There were two more bags on the workbench, gym bags from some more dealers, and Gayle opened them up and put all the money into a single hockey bag. Half a million.

Then she said, “I'm going to meet with Frank,” and Danny didn't even look up from his bike, so she said, “I'm going to send one of Stancie's girls up with him, the Portuguese one, I think.” Still nothing from Danny. Shit.

She knew he missed the old days, but this was getting crazy. She watched him put pieces of the bike together, and she was thinking he didn't even care about what they had going on, all the money coming in, the deals they were working. Shit, look at him covered in grease playing with his bike, looking like he'd give it all up for a blowjob on the lookout in Banff.

Then she said, “And I'm going to lunch with the Mafia wives,” and Danny smiled and shook his head a little but didn't look up from the bike, so Gayle said, “Nugs set it up with one of the guys, thinks it's a good idea,” and Danny said, “You're lucky he isn't trying to marry you off to some eighty-year-old Godfather.”

Gayle watched him for a minute, not even sure he'd mind if she did leave him and marry someone else, and she was thinking, why am I doing all the fucking work?

Then she said, “Okay, I'm going now,” and Danny said, yeah, okay, still not looking up.

She carried the hockey bag back out through the office thinking, fuck it. She was going to make this work, she'd take the next step, do whatever she had to even if it meant doing it on her own. If Danny didn't give a shit, Nugs would help.

In the office she said to the installer, “Why don't you sweep up the place while you're waiting,” and the guy looked shocked, but didn't say anything, and Gayle thought, yeah, okay, if you have to, be the fucking boss.

Outside she threw the hockey bag in the back of her Q7, got in, and started up and lit a cigarette before pulling out. She took a deep drag and thought, okay, I can do this, I can run things.

Shit, she could never actually have a title, these old fucking men would never put up with that. She'd have to do it from behind like she was pretty much doing now with Danny, and if he didn't want to do that, fuck it, there was always Nugs.

He loved being president; he'd do whatever it takes.

She pulled out of the parking lot and felt better.
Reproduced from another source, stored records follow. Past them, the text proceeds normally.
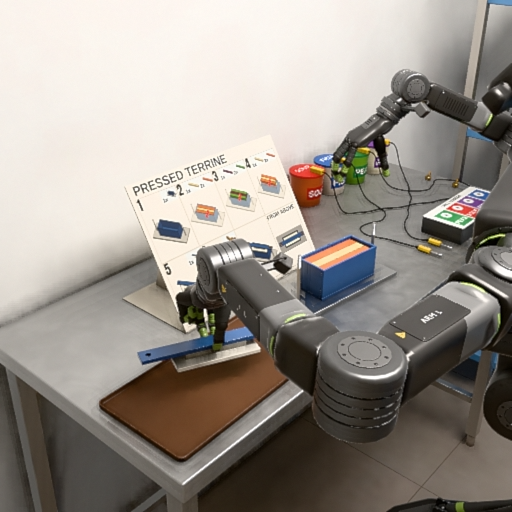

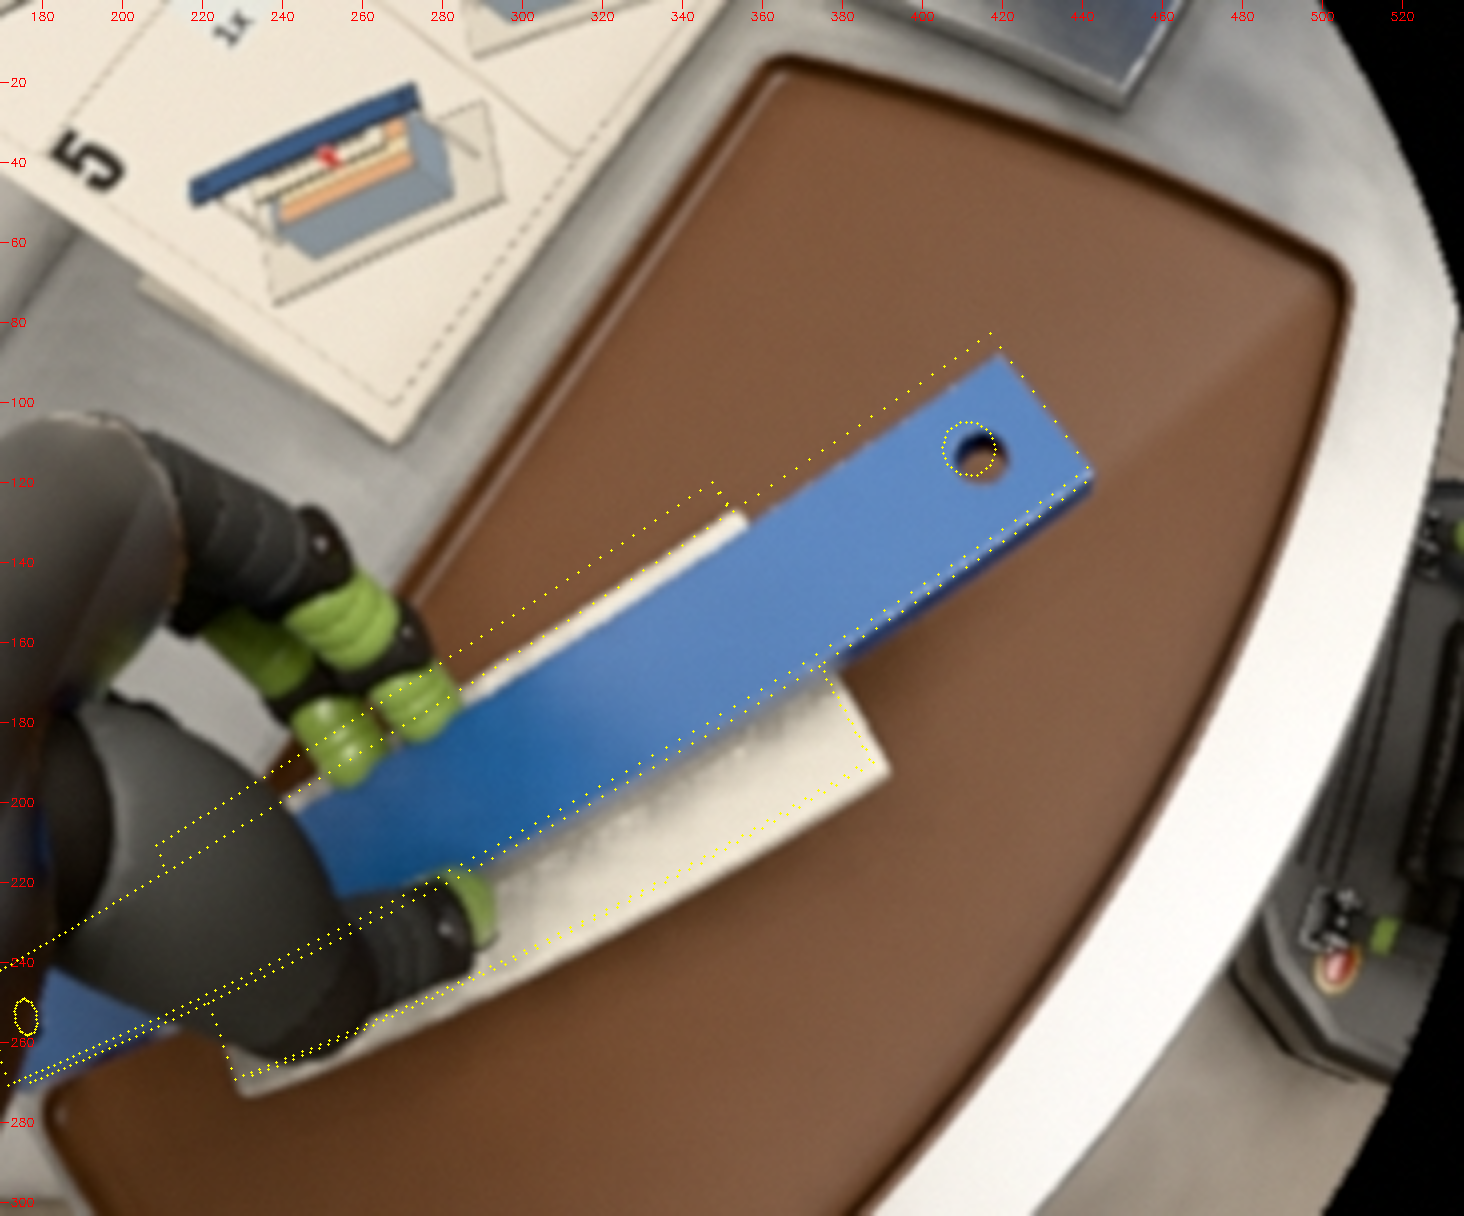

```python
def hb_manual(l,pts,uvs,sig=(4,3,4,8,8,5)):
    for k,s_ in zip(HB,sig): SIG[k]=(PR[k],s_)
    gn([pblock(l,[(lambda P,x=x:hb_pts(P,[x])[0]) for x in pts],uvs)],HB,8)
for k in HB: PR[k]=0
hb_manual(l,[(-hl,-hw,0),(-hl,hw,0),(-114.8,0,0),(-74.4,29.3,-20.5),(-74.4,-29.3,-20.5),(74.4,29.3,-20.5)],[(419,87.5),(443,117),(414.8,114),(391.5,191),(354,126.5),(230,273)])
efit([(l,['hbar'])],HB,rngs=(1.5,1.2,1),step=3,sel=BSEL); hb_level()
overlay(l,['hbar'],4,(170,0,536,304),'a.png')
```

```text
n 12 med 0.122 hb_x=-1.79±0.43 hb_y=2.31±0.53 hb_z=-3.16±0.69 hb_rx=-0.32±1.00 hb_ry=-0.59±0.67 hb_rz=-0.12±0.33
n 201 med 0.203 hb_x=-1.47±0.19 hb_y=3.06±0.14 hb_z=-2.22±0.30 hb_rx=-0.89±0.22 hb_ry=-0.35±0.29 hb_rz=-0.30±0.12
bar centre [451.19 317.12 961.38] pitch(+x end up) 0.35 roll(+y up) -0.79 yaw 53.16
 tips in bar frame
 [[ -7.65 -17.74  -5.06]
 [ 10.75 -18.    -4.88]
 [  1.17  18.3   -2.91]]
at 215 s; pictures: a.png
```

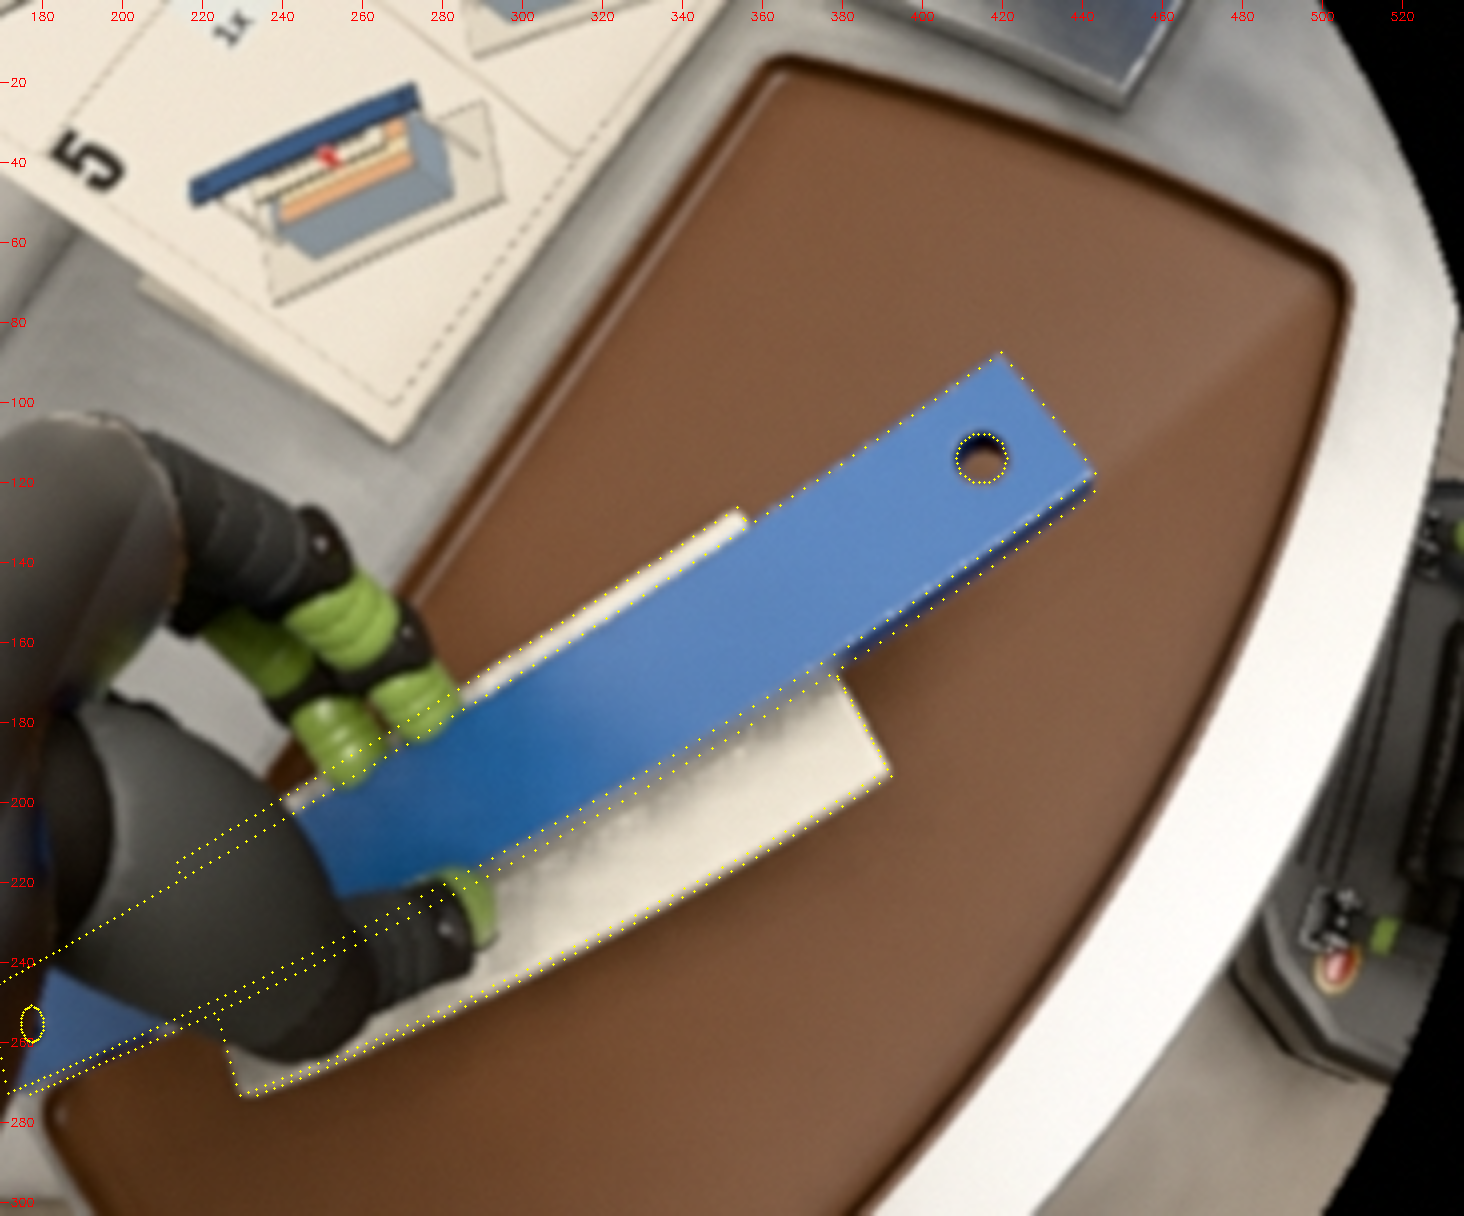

So some things did change. Some things could be changed.

• • •

Ritchie said there was already one high school in town, Brockville Collegiate Institute, been there a hundred years, “So when they built the new one, just in time for me to start going there in '72, they were going to call it Thousand Islands Technical School till somebody realized what the initials would spell out on the back of a jacket,” and he waited till Angie got it and then said, “So they called it Thousand Islands Secondary School,” and she said, “
TISS
.”

When they'd sat down for lunch Ritchie could tell right away she didn't want to talk about anything from last night. Not the guy shot in the parking lot, not how it happened two minutes after she'd driven away, or how people were already acting like it never happened, and she really didn't want to talk about the new kind of connection Ritchie was pretty sure they were making.